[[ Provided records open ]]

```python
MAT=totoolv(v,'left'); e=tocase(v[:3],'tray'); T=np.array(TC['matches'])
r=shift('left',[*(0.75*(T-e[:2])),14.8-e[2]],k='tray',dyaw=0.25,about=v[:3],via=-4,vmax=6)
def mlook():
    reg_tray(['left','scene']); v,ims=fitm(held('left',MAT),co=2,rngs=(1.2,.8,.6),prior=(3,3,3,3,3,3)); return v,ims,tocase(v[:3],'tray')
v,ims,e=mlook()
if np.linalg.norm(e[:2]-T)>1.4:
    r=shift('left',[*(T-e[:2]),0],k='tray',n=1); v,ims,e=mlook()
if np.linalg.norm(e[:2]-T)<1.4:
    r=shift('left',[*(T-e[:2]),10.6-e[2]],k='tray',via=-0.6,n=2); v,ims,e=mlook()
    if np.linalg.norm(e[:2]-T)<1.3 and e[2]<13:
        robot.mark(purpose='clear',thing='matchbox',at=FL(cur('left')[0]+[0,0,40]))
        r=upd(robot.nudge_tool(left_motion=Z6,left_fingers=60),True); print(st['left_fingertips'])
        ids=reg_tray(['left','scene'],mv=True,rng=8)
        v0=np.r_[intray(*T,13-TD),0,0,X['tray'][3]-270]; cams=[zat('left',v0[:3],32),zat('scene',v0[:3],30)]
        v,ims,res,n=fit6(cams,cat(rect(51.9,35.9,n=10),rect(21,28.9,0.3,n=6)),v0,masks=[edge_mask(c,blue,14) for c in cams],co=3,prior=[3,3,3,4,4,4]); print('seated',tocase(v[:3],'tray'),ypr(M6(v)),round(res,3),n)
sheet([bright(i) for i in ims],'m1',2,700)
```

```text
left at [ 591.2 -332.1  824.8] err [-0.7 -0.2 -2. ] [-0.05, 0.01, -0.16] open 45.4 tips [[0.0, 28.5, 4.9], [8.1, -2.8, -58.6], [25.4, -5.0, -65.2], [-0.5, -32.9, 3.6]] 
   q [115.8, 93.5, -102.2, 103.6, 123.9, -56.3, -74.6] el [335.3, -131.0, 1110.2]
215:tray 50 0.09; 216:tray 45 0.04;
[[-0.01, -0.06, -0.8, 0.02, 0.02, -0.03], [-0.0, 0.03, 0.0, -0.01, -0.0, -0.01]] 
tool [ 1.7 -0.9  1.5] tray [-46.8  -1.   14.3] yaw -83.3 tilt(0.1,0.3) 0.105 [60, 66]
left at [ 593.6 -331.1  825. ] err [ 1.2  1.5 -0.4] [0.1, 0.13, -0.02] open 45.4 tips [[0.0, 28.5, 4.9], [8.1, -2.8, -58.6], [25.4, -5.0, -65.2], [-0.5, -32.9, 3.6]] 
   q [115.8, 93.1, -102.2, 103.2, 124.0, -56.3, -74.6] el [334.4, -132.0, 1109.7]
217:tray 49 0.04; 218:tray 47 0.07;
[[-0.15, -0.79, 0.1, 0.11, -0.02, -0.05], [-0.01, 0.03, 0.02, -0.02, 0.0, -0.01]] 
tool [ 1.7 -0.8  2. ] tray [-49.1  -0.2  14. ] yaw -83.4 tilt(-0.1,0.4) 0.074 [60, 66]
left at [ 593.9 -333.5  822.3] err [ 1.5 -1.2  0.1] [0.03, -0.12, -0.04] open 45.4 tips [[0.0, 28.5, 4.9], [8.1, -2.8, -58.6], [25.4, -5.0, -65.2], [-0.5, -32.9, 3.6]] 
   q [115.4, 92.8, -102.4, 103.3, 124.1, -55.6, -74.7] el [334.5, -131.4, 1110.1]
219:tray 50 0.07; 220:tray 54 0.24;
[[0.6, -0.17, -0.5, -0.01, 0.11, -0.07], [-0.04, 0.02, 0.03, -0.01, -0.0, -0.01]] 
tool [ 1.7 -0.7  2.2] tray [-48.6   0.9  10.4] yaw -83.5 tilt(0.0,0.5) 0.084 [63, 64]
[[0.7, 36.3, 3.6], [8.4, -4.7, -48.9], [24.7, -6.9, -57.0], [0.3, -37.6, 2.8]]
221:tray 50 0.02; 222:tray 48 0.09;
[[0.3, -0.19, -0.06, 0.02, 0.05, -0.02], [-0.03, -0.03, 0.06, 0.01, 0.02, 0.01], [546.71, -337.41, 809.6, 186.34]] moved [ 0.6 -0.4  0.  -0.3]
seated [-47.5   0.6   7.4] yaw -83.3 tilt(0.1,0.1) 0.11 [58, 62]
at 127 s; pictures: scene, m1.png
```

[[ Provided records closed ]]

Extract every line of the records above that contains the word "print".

        r=upd(robot.nudge_tool(left_motion=Z6,left_fingers=60),True); print(st['left_fingertips'])
        v,ims,res,n=fit6(cams,cat(rect(51.9,35.9,n=10),rect(21,28.9,0.3,n=6)),v0,masks=[edge_mask(c,blue,14) for c in cams],co=3,prior=[3,3,3,4,4,4]); print('seated',tocase(v[:3],'tray'),ypr(M6(v)),round(res,3),n)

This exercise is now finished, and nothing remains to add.